Erika walked into the kitchen and her heart sank. The front yard would have to wait. It had to be the kitchen today. There were paper plates sitting on top of the hotplates. Half-empty food containers with green mould. She wasn’t meant to be here for another two weeks, and if it wasn’t for the problem with the front yard, she wouldn’t be seeing this, but now that she had seen it, it was impossible to walk away. It was a health hazard. It was an affront to human decency. She put down her buckets and pulled out the packet of disposable gloves.
‘Felicity Hogan is turning sixty,’ sighed her mother, with a little flare of the nostrils on the word ‘Felicity’ as though Erika was spoiling her pleasure in the party by reminding her who was hosting it. ‘Oh, look at you, now you’re putting on gloves as if you’re about to do an operation.’
‘Mum,’ said Erika. ‘Felicity turned sixty last year. No, actually, it was the year before. You didn’t go to the party. I remember you said it was tacky having a Great Gatsby party.’
‘What?’ Her mother’s face fell, and she pushed the headband further up her forehead so that her hair stuck up around it, making her look like an unhinged tennis player. ‘You think you’re always so clever and right but you’re wrong, Erika!’ The disappointment turned her voice strident. Those jagged edges were always there beneath the fluffy blanket of her maternal love. ‘Let me get the invitation for you! Why would I have an invitation for a party that happened two years ago, answer me that, Miss Smarty-pants?’
Erika laughed bitterly. ‘Are you joking? Are you serious? Because, Mum, you don’t throw anything out!’
Her mother tore off her headband and dropped it. Her tone changed. ‘I am aware that I have a problem, Erika, do you think I’m not aware of it? I’m not stupid. Do you think I wouldn’t like a bigger, nicer house with enough storage and linen cupboards and things so I could get on top of things?
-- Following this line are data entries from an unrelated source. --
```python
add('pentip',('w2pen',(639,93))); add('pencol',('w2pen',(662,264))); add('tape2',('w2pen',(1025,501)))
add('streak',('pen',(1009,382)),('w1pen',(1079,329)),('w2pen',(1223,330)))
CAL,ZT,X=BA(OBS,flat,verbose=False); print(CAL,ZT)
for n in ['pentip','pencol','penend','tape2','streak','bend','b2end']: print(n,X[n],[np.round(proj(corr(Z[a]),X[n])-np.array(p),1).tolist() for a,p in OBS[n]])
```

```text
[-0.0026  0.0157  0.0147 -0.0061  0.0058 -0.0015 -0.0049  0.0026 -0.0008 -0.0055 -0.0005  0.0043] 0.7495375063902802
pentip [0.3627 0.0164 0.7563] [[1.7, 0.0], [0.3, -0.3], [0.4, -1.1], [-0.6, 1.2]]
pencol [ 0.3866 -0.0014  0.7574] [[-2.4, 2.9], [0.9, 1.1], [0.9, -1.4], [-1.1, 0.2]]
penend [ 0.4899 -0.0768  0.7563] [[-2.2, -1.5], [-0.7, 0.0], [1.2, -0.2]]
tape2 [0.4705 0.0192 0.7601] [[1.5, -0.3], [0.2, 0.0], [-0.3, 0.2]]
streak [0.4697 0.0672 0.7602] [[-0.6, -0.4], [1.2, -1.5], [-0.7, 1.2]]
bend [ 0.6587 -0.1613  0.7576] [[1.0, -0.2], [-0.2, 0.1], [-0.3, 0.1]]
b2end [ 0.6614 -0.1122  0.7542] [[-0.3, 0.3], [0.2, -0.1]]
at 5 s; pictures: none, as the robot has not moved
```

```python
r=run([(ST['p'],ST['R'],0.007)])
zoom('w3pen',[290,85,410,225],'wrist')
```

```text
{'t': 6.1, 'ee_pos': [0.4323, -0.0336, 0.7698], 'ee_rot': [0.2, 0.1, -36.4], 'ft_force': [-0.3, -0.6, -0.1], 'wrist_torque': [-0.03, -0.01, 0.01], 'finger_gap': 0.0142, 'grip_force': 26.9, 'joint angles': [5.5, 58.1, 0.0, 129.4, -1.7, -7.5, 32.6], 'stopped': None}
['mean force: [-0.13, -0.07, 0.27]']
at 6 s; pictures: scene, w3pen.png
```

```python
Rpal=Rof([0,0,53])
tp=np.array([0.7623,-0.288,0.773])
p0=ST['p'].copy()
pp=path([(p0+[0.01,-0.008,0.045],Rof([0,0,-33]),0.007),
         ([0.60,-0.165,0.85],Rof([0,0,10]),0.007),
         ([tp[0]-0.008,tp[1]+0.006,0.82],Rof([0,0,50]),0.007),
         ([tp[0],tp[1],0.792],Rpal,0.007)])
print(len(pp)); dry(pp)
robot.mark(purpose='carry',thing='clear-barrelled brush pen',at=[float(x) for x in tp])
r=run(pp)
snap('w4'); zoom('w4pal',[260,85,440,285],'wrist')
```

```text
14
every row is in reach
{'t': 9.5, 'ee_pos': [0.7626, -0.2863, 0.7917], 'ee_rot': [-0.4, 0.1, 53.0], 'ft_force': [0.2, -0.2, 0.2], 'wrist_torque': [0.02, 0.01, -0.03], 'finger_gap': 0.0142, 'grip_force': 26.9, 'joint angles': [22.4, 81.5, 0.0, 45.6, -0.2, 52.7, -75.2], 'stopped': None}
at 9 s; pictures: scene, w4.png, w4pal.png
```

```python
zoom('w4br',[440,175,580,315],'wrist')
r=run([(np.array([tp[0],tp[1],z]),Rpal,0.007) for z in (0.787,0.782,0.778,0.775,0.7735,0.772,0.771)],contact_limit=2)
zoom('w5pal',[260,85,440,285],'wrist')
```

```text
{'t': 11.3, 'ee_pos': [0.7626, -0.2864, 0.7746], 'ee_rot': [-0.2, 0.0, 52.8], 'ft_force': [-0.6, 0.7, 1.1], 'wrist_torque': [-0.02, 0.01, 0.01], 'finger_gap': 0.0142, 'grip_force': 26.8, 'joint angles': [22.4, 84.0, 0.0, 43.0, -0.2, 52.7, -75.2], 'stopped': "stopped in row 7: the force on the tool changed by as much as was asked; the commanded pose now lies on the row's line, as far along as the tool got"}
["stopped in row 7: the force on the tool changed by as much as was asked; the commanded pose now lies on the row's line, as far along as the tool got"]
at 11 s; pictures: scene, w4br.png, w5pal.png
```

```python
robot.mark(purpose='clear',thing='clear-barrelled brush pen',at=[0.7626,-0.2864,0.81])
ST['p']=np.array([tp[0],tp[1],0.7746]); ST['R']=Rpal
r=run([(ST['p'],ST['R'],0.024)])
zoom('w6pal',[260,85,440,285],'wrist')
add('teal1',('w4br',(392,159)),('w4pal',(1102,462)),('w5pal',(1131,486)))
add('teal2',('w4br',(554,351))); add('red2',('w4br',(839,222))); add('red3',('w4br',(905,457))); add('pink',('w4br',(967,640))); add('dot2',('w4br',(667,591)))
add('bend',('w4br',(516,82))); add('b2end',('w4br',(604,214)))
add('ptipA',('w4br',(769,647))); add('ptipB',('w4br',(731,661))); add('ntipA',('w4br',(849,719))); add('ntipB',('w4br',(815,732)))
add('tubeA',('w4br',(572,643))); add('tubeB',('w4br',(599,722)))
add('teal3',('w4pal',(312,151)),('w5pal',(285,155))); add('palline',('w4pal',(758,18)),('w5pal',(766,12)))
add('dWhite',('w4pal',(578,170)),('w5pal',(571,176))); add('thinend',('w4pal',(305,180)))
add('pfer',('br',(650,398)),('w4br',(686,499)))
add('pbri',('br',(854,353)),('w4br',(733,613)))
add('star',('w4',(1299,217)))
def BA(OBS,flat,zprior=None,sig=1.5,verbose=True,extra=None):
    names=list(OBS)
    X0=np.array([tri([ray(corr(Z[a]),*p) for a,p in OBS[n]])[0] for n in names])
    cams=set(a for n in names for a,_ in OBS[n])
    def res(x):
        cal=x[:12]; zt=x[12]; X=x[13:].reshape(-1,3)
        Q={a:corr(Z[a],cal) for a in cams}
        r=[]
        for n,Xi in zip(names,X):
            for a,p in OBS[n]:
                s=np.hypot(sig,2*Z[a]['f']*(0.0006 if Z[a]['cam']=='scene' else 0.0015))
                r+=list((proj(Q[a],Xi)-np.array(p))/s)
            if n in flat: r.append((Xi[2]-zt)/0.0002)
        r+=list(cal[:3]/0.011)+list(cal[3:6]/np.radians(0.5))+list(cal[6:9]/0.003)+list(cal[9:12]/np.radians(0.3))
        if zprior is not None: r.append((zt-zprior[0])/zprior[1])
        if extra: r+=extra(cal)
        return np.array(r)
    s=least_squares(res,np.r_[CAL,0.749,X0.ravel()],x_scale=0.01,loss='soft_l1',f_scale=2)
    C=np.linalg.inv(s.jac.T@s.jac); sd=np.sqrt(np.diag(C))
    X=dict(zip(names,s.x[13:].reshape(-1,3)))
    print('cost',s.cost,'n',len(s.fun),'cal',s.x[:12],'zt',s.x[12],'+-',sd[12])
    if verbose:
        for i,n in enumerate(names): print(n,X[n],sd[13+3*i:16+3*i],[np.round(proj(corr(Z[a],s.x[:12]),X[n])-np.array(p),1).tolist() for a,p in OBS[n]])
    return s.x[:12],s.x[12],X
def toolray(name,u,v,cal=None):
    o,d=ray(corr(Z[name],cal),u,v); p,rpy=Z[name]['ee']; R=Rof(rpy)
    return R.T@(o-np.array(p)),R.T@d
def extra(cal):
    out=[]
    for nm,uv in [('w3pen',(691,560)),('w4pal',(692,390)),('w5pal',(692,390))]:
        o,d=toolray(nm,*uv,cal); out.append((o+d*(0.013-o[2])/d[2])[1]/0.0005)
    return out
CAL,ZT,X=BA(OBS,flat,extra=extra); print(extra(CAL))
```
If your father hadn’t left us, I could have stayed at home all day and kept house, like your precious Clementine’s mother, like Pam, oh-I’m-such-a-perfect-mother Pam, with my rich husband and my perfect house.’
‘Pam worked,’ said Erika shortly. She tore a rubbish bag off the roll and began to dump plastic food containers inside it. ‘She was a social worker, remember?’
‘A part-time social worker. And of course I remember. How could I forget? You were her little social work project on the side. She made Clementine be your friend. She probably gave her a little gold star sticker each time you came to play.’
It didn’t even hurt. Did her mother think it was an earth-shattering revelation?
‘Yep,’ said Erika. ‘Pam knew my home situation was not ideal.’
‘Your home situation wasn’t “ideal”. How melodramatic. I tried my best! I put food on the table! Clothes on your back!’
‘We didn’t have hot water for a year,’ said Erika. ‘Not because we couldn’t afford it but because you were too ashamed to let anyone in to repair the water heater.’
‘I was not ashamed!’ her mother yelled with such force the tendons on her neck stood out and her face turned blood-red.
‘You should have been,’ said Erika evenly. At times like this she felt herself become eerily calm; it would be hours or even days later, when she was alone, in the car or the shower, that she’d find herself screaming back something in response.
‘I will admit that I sometimes got a teeny bit paranoid that they might take you away,’ said her mother. She blinked pitifully at Erika. ‘I always thought that Pam might get it into that do-gooder, lefty head of hers to complain to the Department of Community Services that I wasn’t polishing my skirting boards or whatever.’